Adorno utilise l’expression Essay. Le titre allemand du texte est Essay als form. C’est une référence aux Essais de Montaigne qui sont cités. Il existe en allemand non seulement le mot mais aussi la forme des Versuche. C’est ainsi que Brecht a nommé les publications de ses travaux qu’il avait chapeauté de la manière suivante :
«Die Publikation der Versuche erfolgt zu einem Zeitpunkt, wo gewisse Arbeiten nicht mehr so sehr individuelle Erlebnisse (Werkcharakter) haben sollen, sondern mehr auf die Benutzung (Umgestaltung) bestimmter Institute und Institutionen gerichtet sind (Experimentalcharakter haben) und zu dem Zweck, die einzelnen sehr verzweigten Unternehmungen kontinuierlich aus ihrem Zusammenhang zu erklären».

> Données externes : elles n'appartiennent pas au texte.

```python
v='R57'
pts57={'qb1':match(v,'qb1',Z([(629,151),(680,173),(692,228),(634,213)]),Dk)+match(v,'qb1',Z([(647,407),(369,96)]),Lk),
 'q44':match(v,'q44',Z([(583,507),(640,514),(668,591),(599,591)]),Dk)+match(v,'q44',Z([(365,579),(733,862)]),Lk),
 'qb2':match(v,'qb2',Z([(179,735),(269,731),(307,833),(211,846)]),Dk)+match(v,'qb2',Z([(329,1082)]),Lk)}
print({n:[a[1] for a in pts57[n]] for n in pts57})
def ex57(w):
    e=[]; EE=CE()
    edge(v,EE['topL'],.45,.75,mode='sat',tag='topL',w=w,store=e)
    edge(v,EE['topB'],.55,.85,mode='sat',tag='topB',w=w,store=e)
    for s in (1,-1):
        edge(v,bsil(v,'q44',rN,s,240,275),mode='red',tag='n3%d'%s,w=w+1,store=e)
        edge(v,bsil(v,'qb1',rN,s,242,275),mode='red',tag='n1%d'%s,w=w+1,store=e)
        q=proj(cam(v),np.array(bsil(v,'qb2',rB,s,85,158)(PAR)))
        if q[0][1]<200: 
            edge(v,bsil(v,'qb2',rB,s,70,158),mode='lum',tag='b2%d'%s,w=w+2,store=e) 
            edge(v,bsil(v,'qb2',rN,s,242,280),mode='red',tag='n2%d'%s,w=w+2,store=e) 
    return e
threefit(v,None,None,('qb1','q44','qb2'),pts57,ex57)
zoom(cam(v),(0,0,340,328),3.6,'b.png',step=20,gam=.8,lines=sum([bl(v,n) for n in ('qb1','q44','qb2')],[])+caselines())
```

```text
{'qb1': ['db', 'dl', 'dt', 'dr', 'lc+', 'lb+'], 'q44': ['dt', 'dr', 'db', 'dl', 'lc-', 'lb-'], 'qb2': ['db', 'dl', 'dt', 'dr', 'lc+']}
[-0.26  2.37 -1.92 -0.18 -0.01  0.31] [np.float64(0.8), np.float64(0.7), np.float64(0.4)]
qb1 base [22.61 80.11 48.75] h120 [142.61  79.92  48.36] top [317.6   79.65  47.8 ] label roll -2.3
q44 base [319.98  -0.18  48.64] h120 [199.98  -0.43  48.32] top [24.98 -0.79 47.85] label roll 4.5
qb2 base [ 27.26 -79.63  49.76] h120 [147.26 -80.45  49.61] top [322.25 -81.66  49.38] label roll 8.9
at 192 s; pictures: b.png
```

«La publication des Essais intervient à un moment où certains travaux ne doivent plus avoir le caractère d’événements individuels (le caractère d’une œuvre), mais soient tournés vers l’usage (la transformation) de certains instituts et institutions (aient un caractère expérimental) avec pour objectif d’expliquer en permanence les entreprises singulières très imbriquées à partir de leur liens ».

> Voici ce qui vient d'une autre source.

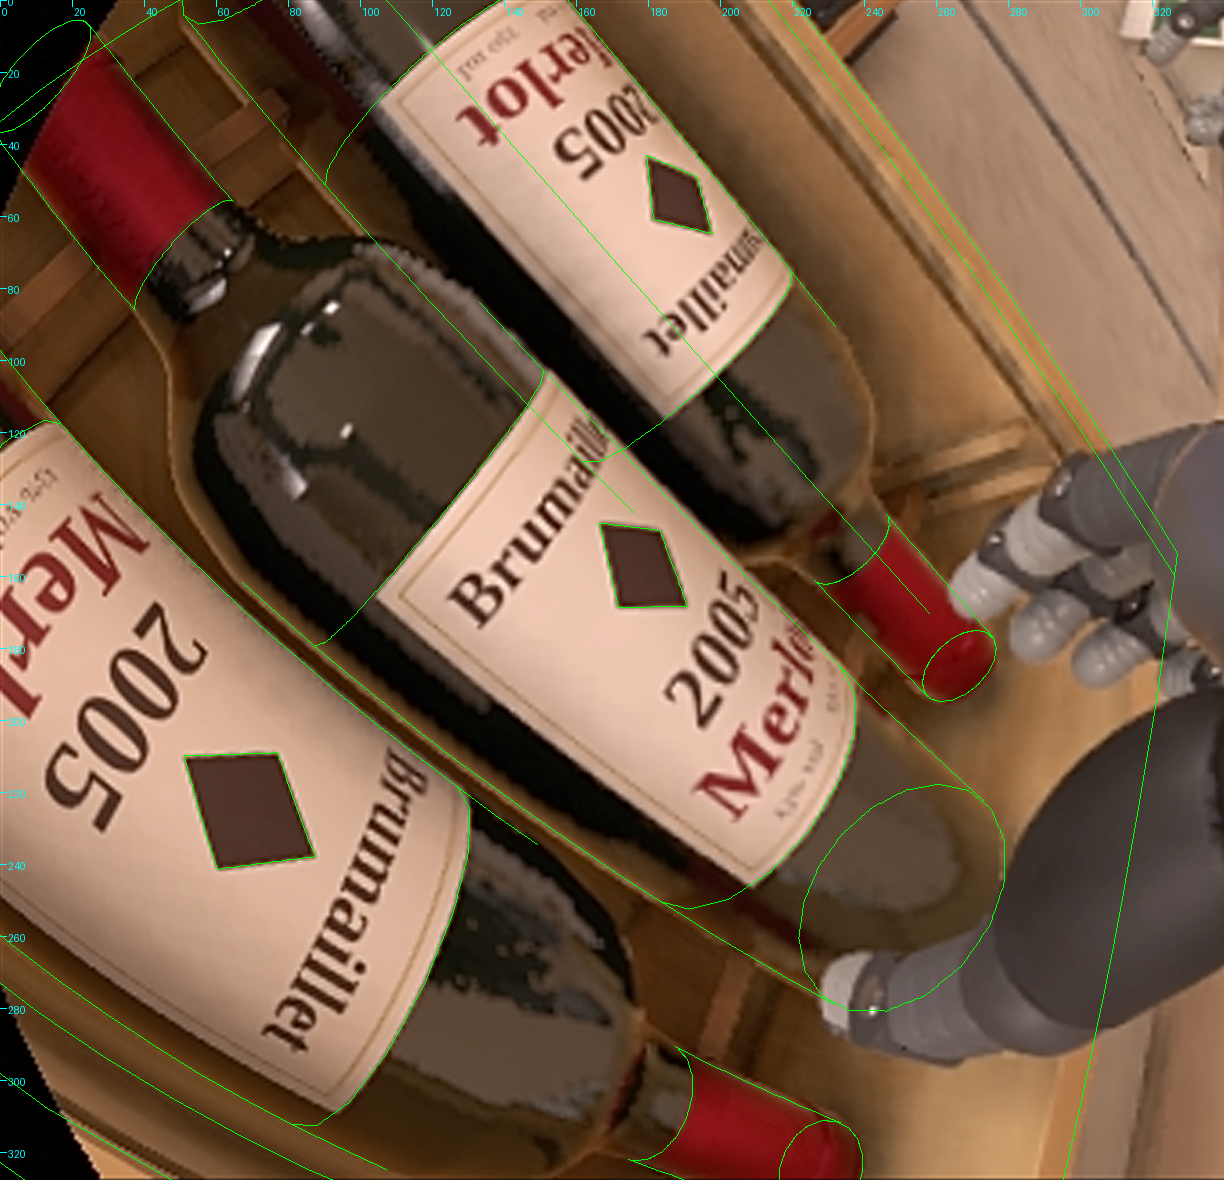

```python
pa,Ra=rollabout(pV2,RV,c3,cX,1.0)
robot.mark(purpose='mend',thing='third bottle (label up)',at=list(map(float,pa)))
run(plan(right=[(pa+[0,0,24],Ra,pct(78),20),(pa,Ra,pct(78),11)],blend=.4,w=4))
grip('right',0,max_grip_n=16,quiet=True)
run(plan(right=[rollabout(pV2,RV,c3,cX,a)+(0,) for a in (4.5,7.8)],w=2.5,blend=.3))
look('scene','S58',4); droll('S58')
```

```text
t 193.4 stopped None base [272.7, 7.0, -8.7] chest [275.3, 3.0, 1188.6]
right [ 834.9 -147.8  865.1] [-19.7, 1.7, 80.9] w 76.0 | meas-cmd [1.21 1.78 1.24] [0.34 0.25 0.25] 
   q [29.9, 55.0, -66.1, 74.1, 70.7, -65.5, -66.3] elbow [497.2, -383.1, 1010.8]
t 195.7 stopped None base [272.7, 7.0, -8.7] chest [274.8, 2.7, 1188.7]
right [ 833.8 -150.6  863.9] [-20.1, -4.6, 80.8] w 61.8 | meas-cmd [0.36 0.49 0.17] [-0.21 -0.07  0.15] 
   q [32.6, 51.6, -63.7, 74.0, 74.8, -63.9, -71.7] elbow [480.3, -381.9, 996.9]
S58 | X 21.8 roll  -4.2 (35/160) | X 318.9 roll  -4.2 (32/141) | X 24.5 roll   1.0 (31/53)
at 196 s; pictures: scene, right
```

Heiner Müller quand il est devenu directeur du Berliner Ensemble a repris la tradition dans des publications appelé Drucksache mais il l’avait déjà pratiqué antérieurement dans l’édition de ses œuvres au Rotbuch Verlag toujours accompagnés d’autres textes et pas forcément les siens, maintenant ainsi le caractère ouvert et expérimental de son travail.
Adorno prend la défense de l’essai contre sa mauvaise réputation. Il est décrié comme «un produit bâtard» : «En Allemagne, l’essai provoque une réaction de défense car il exhorte à la liberté individuelle». L’essai a quelque chose à voir avec la liberté intellectuelle. Et formelle, ce qui va ensemble. Plus encore il a quelque chose de ludique qui rappelle l’enfance qui n’a pas peur de s’enthousiasmer pour la découverte de ce que d’autres ont fabriqué avant lui.
« Au lieu de produire des résultats scientifiques ou de créer de l’art, ses efforts mêmes reflètent le loisir propre à l’enfance, qui n’a aucun scrupule à s’enflammer pour ce que les autres ont fait avant elle. Il réfléchit sur ce qu’il aime et ce qu’il hait, au lieu de présenter l’esprit comme une création ex nihilo, sur le modèle de la morale du travail illimitée »
Interpréter une œuvre est autre chose que de la classifier. Vérifier sa compatibilité ou non avec un genre ne dit rien ou si peu sur elle :
« Mais l’abondance des significations encloses dans chaque phénomène de l’esprit exige de celui qui les reçoit, pour se dévoiler, cette spontanéité de l’imagination subjective pourchassée au nom de la discipline objective .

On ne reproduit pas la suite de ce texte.